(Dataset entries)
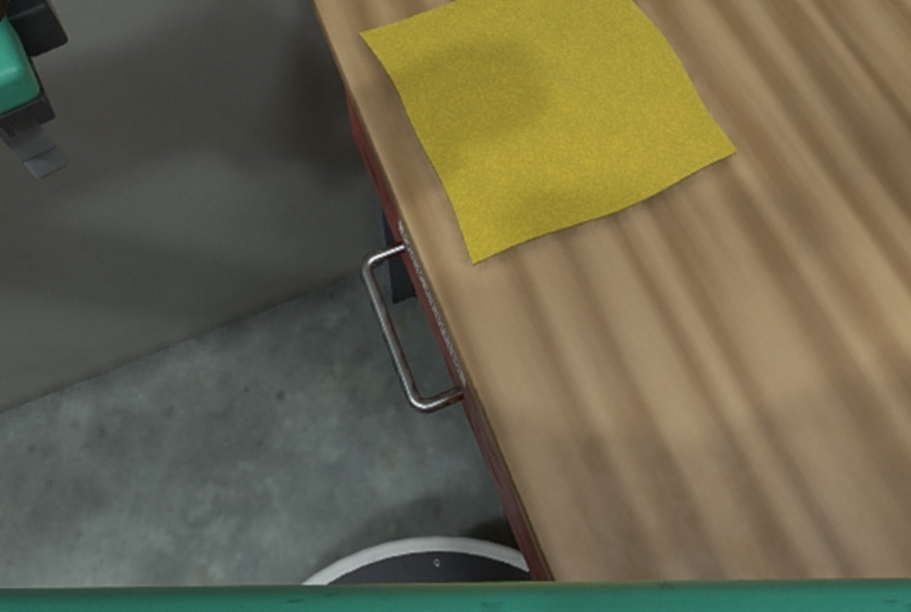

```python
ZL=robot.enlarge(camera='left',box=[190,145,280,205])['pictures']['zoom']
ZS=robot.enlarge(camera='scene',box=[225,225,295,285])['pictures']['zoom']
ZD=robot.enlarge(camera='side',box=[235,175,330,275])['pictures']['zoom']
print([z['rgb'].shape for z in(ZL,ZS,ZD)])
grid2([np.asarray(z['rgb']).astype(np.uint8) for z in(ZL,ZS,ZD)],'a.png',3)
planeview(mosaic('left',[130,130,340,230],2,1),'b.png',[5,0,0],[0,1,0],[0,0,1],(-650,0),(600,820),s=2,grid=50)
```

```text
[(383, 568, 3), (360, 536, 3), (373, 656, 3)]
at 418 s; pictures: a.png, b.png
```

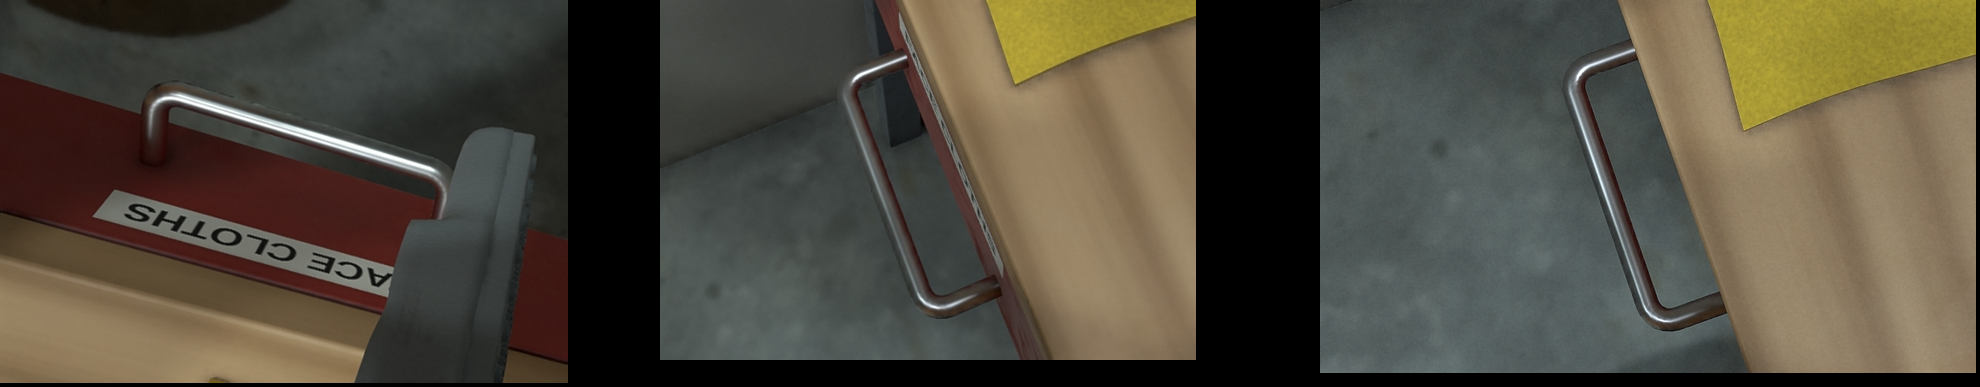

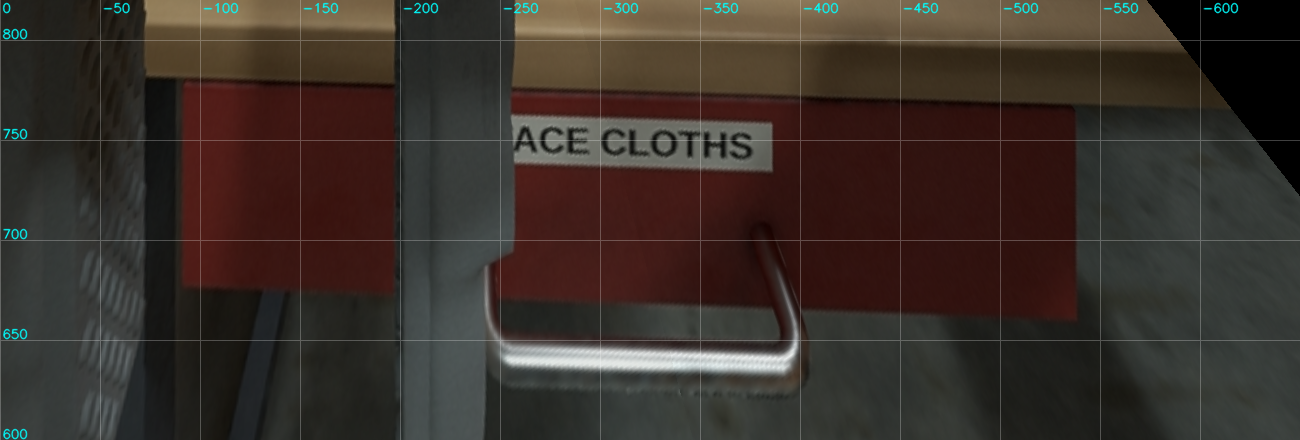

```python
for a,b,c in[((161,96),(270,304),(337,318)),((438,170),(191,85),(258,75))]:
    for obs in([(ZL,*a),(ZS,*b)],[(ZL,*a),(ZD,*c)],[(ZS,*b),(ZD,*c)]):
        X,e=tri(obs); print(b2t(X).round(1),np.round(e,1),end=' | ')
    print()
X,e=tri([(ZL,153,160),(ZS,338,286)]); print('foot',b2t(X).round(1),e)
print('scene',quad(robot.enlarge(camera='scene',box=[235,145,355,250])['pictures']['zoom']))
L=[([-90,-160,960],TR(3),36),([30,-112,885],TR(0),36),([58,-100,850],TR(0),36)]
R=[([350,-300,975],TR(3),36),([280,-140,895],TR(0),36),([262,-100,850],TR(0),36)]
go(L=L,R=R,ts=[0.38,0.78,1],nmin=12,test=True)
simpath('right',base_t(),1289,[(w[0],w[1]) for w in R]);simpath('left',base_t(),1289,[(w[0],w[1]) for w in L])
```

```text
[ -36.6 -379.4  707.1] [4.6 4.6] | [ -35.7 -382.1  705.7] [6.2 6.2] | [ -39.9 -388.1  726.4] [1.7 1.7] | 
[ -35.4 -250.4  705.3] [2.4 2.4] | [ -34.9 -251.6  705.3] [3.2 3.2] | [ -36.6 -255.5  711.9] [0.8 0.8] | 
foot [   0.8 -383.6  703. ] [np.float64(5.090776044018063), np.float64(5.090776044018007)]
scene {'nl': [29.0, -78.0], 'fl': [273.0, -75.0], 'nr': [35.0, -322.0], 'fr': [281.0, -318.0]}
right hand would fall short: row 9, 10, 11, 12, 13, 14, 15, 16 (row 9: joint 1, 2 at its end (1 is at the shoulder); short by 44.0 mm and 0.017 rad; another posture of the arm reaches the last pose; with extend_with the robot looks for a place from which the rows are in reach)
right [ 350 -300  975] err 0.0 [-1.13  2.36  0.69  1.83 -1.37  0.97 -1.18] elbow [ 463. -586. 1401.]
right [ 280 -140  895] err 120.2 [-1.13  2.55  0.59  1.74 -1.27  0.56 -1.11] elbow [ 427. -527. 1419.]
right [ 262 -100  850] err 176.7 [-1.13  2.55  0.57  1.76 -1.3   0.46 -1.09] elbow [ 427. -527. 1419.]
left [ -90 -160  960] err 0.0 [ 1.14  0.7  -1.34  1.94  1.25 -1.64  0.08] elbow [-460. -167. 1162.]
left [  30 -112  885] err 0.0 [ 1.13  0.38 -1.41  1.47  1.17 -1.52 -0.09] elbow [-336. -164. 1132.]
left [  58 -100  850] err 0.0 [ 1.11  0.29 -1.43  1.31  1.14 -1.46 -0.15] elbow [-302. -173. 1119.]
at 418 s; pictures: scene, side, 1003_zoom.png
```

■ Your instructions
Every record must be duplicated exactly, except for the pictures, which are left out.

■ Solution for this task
```python
ZL=robot.enlarge(camera='left',box=[190,145,280,205])['pictures']['zoom']
ZS=robot.enlarge(camera='scene',box=[225,225,295,285])['pictures']['zoom']
ZD=robot.enlarge(camera='side',box=[235,175,330,275])['pictures']['zoom']
print([z['rgb'].shape for z in(ZL,ZS,ZD)])
grid2([np.asarray(z['rgb']).astype(np.uint8) for z in(ZL,ZS,ZD)],'a.png',3)
planeview(mosaic('left',[130,130,340,230],2,1),'b.png',[5,0,0],[0,1,0],[0,0,1],(-650,0),(600,820),s=2,grid=50)
```

```text
[(383, 568, 3), (360, 536, 3), (373, 656, 3)]
at 418 s; pictures: a.png, b.png
```



```python
for a,b,c in[((161,96),(270,304),(337,318)),((438,170),(191,85),(258,75))]:
    for obs in([(ZL,*a),(ZS,*b)],[(ZL,*a),(ZD,*c)],[(ZS,*b),(ZD,*c)]):
        X,e=tri(obs); print(b2t(X).round(1),np.round(e,1),end=' | ')
    print()
X,e=tri([(ZL,153,160),(ZS,338,286)]); print('foot',b2t(X).round(1),e)
print('scene',quad(robot.enlarge(camera='scene',box=[235,145,355,250])['pictures']['zoom']))
L=[([-90,-160,960],TR(3),36),([30,-112,885],TR(0),36),([58,-100,850],TR(0),36)]
R=[([350,-300,975],TR(3),36),([280,-140,895],TR(0),36),([262,-100,850],TR(0),36)]
go(L=L,R=R,ts=[0.38,0.78,1],nmin=12,test=True)
simpath('right',base_t(),1289,[(w[0],w[1]) for w in R]);simpath('left',base_t(),1289,[(w[0],w[1]) for w in L])
```

```text
[ -36.6 -379.4  707.1] [4.6 4.6] | [ -35.7 -382.1  705.7] [6.2 6.2] | [ -39.9 -388.1  726.4] [1.7 1.7] | 
[ -35.4 -250.4  705.3] [2.4 2.4] | [ -34.9 -251.6  705.3] [3.2 3.2] | [ -36.6 -255.5  711.9] [0.8 0.8] | 
foot [   0.8 -383.6  703. ] [np.float64(5.090776044018063), np.float64(5.090776044018007)]
scene {'nl': [29.0, -78.0], 'fl': [273.0, -75.0], 'nr': [35.0, -322.0], 'fr': [281.0, -318.0]}
right hand would fall short: row 9, 10, 11, 12, 13, 14, 15, 16 (row 9: joint 1, 2 at its end (1 is at the shoulder); short by 44.0 mm and 0.017 rad; another posture of the arm reaches the last pose; with extend_with the robot looks for a place from which the rows are in reach)
right [ 350 -300  975] err 0.0 [-1.13  2.36  0.69  1.83 -1.37  0.97 -1.18] elbow [ 463. -586. 1401.]
right [ 280 -140  895] err 120.2 [-1.13  2.55  0.59  1.74 -1.27  0.56 -1.11] elbow [ 427. -527. 1419.]
right [ 262 -100  850] err 176.7 [-1.13  2.55  0.57  1.76 -1.3   0.46 -1.09] elbow [ 427. -527. 1419.]
left [ -90 -160  960] err 0.0 [ 1.14  0.7  -1.34  1.94  1.25 -1.64  0.08] elbow [-460. -167. 1162.]
left [  30 -112  885] err 0.0 [ 1.13  0.38 -1.41  1.47  1.17 -1.52 -0.09] elbow [-336. -164. 1132.]
left [  58 -100  850] err 0.0 [ 1.11  0.29 -1.43  1.31  1.14 -1.46 -0.15] elbow [-302. -173. 1119.]
at 418 s; pictures: scene, side, 1003_zoom.png
```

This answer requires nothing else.